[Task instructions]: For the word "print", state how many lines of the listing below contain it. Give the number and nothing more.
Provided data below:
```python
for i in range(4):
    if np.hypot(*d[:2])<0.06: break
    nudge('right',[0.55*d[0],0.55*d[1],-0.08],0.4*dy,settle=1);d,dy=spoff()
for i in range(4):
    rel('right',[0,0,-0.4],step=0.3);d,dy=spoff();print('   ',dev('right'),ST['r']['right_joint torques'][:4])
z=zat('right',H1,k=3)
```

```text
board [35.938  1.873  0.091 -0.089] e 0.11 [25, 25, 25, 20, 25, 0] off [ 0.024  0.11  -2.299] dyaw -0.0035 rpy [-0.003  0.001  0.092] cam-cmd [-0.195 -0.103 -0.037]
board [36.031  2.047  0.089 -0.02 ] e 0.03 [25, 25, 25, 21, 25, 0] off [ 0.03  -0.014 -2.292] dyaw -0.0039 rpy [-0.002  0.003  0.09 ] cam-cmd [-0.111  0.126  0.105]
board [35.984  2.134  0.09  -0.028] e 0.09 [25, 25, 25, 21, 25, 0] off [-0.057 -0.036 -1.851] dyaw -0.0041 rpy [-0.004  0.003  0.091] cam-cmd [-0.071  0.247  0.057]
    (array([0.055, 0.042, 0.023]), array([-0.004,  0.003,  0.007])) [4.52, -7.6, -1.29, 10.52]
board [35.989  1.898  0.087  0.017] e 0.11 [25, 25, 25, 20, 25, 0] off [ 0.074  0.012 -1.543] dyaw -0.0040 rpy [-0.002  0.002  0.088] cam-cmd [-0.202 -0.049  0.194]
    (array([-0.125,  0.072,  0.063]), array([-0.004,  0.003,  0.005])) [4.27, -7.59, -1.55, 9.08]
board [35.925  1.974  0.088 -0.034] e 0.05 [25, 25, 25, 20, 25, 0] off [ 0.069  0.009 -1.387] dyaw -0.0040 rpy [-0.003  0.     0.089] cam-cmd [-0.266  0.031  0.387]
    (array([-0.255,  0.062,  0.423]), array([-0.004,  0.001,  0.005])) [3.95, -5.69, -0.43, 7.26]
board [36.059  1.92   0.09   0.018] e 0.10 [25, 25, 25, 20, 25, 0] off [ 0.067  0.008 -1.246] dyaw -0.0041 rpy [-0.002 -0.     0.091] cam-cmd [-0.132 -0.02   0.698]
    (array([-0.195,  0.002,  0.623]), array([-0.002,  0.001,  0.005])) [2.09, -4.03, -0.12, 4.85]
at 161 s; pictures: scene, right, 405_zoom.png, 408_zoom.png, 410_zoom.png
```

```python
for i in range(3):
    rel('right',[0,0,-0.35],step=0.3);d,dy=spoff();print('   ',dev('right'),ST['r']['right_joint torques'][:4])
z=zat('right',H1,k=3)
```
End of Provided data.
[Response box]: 2